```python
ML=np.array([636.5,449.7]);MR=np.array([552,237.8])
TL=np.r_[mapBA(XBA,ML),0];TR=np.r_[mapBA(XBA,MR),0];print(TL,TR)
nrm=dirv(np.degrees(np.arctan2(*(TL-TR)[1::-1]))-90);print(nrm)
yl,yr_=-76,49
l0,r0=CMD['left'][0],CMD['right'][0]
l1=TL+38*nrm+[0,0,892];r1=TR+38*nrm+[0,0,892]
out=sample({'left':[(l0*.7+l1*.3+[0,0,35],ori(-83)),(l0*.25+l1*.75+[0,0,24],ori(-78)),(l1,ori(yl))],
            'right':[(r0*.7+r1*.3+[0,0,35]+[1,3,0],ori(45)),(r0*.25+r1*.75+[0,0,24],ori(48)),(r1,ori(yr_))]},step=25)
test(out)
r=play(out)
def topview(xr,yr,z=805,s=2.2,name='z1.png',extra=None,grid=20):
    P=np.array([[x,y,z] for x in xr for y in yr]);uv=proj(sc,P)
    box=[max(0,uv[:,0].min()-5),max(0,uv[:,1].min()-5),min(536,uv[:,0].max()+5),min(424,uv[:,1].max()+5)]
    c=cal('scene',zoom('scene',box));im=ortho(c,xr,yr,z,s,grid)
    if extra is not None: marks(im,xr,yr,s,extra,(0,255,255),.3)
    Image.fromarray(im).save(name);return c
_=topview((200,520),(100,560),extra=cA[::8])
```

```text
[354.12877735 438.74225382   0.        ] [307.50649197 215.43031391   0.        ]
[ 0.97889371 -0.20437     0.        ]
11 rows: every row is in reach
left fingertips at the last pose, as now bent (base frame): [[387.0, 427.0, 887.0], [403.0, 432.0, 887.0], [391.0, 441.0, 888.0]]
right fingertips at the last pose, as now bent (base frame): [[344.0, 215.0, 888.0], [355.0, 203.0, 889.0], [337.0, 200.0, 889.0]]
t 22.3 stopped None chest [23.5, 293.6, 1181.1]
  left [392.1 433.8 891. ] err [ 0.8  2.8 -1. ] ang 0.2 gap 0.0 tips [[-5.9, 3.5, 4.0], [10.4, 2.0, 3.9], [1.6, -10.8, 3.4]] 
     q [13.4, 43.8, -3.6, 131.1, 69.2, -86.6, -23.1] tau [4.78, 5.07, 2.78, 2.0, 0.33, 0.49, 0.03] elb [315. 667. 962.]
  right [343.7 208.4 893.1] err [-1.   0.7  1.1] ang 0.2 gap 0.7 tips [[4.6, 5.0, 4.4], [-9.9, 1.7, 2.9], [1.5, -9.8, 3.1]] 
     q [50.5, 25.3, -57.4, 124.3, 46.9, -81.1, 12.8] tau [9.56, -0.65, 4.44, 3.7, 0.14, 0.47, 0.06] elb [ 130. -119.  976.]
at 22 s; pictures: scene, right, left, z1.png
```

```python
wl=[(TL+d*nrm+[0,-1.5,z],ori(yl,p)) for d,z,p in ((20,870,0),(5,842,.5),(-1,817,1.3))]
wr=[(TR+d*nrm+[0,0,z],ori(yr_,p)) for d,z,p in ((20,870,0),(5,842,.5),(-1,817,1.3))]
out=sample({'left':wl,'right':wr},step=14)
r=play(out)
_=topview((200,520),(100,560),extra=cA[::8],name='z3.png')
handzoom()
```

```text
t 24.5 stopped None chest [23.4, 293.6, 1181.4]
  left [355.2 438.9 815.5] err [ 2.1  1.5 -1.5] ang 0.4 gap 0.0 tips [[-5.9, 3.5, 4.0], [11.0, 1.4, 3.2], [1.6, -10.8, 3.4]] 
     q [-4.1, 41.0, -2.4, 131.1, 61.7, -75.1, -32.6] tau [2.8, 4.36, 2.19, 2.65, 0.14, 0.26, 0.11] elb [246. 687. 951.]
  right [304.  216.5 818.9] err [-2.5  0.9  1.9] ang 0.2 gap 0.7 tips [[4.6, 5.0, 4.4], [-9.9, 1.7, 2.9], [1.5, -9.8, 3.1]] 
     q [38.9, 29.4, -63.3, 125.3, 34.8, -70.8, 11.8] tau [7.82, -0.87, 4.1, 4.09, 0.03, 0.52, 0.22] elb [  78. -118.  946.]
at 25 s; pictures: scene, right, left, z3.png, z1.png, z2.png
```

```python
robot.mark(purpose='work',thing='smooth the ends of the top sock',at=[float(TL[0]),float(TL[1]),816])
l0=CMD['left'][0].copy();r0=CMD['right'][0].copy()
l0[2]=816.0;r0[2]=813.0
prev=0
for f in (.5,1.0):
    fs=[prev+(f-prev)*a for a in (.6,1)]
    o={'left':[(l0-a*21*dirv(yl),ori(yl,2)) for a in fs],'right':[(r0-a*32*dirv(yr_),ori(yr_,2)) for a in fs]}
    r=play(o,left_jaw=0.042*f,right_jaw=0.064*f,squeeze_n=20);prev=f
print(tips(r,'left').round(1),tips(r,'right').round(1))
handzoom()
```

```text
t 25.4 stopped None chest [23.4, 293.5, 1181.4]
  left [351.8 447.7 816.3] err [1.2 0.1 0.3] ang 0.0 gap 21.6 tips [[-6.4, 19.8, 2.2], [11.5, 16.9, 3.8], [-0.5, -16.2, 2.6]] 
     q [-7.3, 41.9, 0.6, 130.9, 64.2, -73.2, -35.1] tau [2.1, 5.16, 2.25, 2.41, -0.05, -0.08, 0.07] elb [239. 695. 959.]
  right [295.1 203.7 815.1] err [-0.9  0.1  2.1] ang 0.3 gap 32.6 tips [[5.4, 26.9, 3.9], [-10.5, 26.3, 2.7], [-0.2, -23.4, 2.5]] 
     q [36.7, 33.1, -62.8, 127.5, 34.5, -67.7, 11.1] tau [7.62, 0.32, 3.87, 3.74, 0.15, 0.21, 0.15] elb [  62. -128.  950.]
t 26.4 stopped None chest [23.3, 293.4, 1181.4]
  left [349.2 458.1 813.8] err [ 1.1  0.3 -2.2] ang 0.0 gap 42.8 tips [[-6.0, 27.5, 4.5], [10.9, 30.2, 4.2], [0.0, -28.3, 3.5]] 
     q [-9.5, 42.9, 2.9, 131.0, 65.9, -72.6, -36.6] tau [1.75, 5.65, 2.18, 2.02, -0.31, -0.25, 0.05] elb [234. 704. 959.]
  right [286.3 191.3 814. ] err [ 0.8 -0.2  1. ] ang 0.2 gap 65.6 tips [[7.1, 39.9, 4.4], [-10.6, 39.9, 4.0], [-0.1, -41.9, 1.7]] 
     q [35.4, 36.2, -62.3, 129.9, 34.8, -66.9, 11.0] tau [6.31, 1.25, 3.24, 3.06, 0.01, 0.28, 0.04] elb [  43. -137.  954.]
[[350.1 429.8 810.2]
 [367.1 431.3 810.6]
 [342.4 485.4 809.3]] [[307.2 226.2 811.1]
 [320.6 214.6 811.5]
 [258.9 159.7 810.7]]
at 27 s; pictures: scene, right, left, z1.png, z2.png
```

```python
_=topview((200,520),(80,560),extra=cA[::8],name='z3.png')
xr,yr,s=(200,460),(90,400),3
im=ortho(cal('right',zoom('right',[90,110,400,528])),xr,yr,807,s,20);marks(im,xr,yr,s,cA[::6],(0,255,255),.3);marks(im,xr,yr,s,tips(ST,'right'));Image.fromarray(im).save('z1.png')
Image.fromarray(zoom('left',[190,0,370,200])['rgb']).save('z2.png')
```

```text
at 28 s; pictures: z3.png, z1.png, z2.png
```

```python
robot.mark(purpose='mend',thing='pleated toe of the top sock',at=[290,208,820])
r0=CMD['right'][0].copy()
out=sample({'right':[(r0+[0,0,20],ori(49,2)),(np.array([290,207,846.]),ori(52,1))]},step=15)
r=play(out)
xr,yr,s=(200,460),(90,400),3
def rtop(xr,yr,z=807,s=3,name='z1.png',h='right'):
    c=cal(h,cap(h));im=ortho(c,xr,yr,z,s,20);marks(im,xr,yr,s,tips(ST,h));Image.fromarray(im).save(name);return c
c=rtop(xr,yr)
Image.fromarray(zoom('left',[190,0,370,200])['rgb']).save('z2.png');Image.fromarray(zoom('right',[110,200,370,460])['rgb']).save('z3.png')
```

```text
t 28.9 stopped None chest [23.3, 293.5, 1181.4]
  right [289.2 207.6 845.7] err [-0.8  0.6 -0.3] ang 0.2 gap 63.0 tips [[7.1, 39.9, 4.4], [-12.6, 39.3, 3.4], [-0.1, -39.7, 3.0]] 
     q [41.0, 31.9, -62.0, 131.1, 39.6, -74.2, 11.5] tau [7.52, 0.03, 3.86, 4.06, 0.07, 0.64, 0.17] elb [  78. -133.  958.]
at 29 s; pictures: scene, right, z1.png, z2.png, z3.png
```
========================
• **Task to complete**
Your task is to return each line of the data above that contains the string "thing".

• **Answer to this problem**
robot.mark(purpose='work',thing='smooth the ends of the top sock',at=[float(TL[0]),float(TL[1]),816])
robot.mark(purpose='mend',thing='pleated toe of the top sock',at=[290,208,820])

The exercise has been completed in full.